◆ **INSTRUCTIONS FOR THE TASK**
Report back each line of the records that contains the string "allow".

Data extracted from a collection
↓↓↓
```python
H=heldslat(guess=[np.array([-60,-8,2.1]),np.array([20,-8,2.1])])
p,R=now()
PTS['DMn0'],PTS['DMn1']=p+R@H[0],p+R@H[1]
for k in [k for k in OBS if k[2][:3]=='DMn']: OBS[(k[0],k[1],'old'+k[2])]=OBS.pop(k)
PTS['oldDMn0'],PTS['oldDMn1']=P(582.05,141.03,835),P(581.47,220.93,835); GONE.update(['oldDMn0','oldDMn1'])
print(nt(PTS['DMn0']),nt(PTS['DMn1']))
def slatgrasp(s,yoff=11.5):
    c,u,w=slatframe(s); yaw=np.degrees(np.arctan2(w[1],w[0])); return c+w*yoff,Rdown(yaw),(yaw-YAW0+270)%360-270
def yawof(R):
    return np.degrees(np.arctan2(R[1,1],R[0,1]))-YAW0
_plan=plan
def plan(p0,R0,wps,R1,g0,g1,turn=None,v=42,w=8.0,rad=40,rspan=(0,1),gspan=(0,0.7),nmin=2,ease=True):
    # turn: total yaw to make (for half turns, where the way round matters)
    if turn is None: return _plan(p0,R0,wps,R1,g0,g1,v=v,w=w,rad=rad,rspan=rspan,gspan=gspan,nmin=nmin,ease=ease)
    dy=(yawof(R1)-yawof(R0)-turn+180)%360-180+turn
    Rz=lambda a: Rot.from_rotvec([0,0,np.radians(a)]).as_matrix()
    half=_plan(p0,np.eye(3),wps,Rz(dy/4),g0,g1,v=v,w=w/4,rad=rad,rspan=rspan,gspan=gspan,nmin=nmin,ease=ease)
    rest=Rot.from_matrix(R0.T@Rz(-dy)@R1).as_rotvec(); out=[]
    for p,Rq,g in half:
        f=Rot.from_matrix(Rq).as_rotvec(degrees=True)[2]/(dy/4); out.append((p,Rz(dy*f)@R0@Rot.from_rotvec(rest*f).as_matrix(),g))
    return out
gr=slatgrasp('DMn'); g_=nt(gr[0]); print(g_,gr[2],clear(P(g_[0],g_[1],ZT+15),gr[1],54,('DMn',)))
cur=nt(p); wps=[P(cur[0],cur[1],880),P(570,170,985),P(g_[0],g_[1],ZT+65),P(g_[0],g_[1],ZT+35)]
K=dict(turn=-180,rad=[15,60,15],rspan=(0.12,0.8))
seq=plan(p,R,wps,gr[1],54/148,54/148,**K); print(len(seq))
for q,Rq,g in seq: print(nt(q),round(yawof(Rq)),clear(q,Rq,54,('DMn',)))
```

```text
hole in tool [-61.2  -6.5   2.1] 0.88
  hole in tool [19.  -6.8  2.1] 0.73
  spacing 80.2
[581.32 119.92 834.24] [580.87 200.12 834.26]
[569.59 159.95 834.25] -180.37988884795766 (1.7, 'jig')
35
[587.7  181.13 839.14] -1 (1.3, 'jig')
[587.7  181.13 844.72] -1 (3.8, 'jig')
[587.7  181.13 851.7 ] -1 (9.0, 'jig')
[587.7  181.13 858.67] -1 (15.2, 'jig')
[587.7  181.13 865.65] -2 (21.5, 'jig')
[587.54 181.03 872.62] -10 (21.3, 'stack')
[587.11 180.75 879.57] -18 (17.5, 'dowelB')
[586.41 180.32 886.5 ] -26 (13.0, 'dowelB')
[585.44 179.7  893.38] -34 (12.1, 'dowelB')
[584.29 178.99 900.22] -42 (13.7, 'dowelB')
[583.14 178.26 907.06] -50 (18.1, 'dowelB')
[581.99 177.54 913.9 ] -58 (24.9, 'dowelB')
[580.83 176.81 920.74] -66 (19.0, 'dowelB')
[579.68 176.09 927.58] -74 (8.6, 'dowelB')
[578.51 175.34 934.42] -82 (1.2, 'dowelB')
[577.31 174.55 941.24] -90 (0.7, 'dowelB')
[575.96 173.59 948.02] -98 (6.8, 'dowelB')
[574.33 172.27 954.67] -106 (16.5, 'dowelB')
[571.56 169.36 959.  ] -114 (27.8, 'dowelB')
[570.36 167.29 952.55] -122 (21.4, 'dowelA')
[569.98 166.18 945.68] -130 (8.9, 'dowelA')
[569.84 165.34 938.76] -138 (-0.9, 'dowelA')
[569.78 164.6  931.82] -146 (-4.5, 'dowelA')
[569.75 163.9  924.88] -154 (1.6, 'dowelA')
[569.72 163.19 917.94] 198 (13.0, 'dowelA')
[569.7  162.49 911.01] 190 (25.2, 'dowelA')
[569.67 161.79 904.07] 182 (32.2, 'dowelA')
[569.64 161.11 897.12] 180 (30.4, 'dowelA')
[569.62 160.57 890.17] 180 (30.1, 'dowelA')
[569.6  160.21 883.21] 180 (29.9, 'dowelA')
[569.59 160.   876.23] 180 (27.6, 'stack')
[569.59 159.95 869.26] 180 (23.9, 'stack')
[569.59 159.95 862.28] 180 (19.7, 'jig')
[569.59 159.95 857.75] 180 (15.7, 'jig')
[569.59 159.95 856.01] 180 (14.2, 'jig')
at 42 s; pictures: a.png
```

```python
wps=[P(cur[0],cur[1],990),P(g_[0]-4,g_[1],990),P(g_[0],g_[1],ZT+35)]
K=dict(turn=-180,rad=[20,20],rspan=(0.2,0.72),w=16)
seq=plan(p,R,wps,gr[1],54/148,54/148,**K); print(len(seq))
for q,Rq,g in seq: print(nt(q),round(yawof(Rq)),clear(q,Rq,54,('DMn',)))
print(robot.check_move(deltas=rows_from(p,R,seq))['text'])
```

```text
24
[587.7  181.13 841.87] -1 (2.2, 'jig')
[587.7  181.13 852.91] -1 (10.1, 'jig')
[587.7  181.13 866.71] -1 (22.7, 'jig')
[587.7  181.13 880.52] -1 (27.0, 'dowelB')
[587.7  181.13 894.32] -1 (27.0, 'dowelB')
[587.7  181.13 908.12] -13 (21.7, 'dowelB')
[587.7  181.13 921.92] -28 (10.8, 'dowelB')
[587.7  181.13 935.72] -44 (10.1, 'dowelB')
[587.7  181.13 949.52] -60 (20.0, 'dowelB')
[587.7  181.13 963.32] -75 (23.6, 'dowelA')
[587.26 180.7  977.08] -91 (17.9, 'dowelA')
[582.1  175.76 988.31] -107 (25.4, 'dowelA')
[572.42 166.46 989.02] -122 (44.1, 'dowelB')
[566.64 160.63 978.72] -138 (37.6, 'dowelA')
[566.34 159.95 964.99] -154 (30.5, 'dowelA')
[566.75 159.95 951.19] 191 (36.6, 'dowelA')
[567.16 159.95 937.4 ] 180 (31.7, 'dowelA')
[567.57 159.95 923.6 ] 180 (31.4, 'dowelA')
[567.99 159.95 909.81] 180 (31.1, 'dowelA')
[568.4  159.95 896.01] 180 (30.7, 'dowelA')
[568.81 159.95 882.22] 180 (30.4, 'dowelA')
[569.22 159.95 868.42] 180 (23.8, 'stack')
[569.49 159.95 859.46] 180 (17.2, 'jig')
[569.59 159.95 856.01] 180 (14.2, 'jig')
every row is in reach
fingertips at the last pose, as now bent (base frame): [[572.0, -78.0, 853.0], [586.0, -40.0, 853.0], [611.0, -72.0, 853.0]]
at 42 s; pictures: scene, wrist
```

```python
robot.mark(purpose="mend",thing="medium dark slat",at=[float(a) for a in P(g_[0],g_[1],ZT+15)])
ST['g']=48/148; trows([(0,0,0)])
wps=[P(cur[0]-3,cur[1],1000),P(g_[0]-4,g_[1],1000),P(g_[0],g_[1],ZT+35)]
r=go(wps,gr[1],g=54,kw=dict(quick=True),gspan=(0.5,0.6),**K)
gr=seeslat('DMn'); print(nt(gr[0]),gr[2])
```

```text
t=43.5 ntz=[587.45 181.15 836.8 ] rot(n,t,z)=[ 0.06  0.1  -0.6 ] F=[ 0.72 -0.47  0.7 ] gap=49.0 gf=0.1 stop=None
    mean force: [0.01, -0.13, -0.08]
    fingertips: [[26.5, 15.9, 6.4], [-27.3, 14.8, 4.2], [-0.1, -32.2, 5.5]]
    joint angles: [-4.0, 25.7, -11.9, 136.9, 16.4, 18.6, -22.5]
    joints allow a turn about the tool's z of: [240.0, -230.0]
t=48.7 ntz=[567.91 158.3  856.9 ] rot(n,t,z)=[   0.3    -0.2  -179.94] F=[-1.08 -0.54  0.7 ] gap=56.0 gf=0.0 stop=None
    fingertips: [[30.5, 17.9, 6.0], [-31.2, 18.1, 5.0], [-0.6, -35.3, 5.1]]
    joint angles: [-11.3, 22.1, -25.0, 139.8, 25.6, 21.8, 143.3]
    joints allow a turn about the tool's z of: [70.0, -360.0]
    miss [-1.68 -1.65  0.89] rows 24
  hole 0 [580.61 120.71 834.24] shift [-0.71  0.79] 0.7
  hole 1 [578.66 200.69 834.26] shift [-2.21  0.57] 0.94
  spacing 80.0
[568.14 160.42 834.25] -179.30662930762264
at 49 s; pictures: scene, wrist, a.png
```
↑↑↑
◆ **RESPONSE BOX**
    joints allow a turn about the tool's z of: [240.0, -230.0]
    joints allow a turn about the tool's z of: [70.0, -360.0]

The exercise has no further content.